10.Do you cry? When was the last time you cried and why?
11.What has your mother/father told you about expressing your emotions,and when?
12. What's the hardest thing about being a male? a black male?
13. Whats a repetitive happy dream/day dream you can remember?
15. What's a repetitive nightmare you can remember?
The film opens with a black screen and we hear the voice and words of James Baldwin being interviewed by conservative white reporter R.H.Darden, in Los Angeles (
Pacifica Archives, KPFK, 1968) after his piece,
James Baldwin on Stokely: From Dreams of Love to Dreams of Terror, was published in the Los Angeles Free Press. In this powerful piece—not often cited, Baldwin
had written:
America sometimes resembles, at least from the point of view of the black man, an exceedingly monotonous minstrel show; the same dances, same music, same jokes. One has done (or been) the show so long that one can do it in one's sleep. So it was not in the least surprising for me to encounter (one more time) the American surprise when Stokely -- as Americans allow themselves the luxury of supposing -- coined the phrase, Black Power. He didn't coin it. He simply dug it up again from where it's been lying since the first slaves hit the gangplank. I have never known a Negro in all my life who was not obsessed with Black Power.
Those representatives of White Power who are not too hopelessly brain-washed or eviscerated will understand that the only way for a black man in America not to be obsessed with the problem of how to control his destiny and protect his house, his women and his children, is for that black man to become in his own mind the something less than a man which this Republic, alas, has always considered him to be. And when a black man, whose destiny and identity have always been controlled by others, decides and states that he will control his own destiny and rejects the identity given him by others, he is talking revolution.
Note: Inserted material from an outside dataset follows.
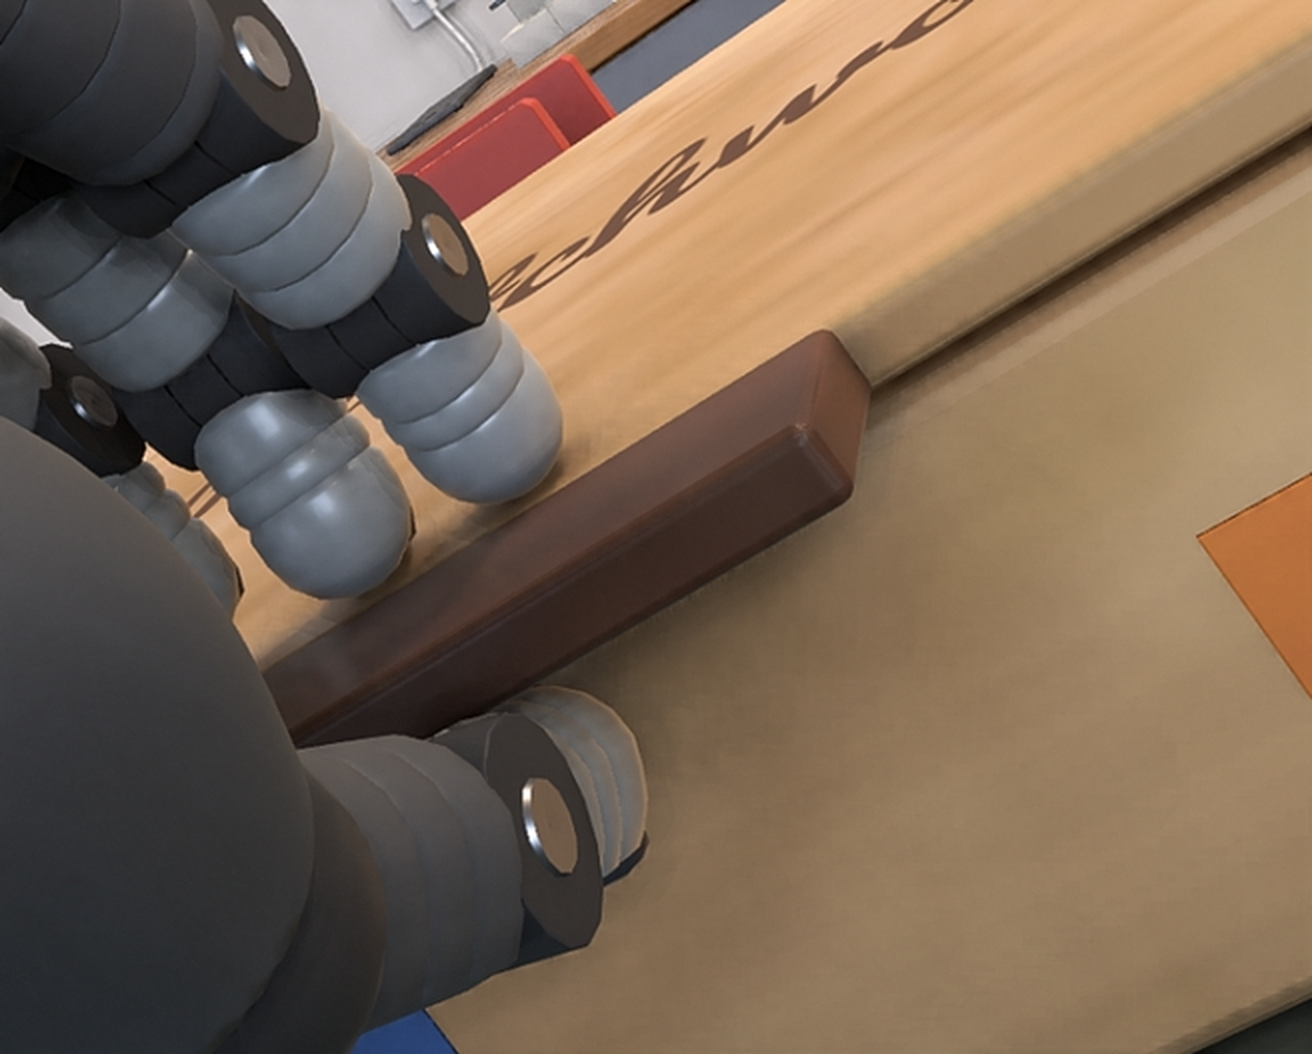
In point of sober fact, he cannot possibly be talking anything else, and nothing is more revelatory of the American hypocrisy than their swift perception of this fact. The "white backlash" is meaningless 20th-century jargon designed at once to hide and to justify the fact that most white Americans are still unable to believe that the black man is a man -- in the same way that we speak of a "credibility gap" because we are too cowardly to face the fact that our leaders have been lying to us for years. Perhaps we suspect that we deserve the contempt with which we allow ourselves to be treated.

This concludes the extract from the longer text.